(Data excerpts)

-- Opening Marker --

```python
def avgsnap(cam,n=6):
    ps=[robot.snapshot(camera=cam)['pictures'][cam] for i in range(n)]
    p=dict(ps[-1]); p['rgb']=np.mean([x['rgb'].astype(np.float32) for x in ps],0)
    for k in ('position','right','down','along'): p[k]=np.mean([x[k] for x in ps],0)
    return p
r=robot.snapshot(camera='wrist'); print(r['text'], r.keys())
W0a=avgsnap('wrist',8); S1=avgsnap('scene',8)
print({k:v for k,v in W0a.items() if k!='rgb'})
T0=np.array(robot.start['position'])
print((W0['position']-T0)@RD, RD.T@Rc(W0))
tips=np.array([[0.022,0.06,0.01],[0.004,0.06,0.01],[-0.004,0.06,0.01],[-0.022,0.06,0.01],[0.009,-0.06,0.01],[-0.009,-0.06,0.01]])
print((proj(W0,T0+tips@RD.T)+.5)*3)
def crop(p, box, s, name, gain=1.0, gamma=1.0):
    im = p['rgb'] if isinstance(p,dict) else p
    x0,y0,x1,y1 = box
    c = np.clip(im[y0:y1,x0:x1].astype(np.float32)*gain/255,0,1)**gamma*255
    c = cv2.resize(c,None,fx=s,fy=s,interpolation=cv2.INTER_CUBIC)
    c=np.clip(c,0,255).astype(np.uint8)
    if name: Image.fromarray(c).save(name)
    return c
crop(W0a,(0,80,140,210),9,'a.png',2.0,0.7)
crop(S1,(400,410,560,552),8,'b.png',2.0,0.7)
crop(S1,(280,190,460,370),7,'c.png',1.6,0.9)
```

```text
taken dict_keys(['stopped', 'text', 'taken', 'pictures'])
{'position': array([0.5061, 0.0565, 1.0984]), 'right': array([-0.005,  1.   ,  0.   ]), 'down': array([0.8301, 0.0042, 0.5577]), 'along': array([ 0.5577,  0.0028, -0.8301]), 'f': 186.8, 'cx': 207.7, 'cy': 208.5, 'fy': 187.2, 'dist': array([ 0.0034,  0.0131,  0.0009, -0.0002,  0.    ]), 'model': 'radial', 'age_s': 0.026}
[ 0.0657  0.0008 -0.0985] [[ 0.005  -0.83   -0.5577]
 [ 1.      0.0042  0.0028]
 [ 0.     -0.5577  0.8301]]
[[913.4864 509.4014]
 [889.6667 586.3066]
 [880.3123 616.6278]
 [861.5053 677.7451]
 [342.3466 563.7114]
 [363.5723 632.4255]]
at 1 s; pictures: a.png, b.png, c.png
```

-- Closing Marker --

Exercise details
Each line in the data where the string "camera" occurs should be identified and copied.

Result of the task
    ps=[robot.snapshot(camera=cam)['pictures'][cam] for i in range(n)]
r=robot.snapshot(camera='wrist'); print(r['text'], r.keys())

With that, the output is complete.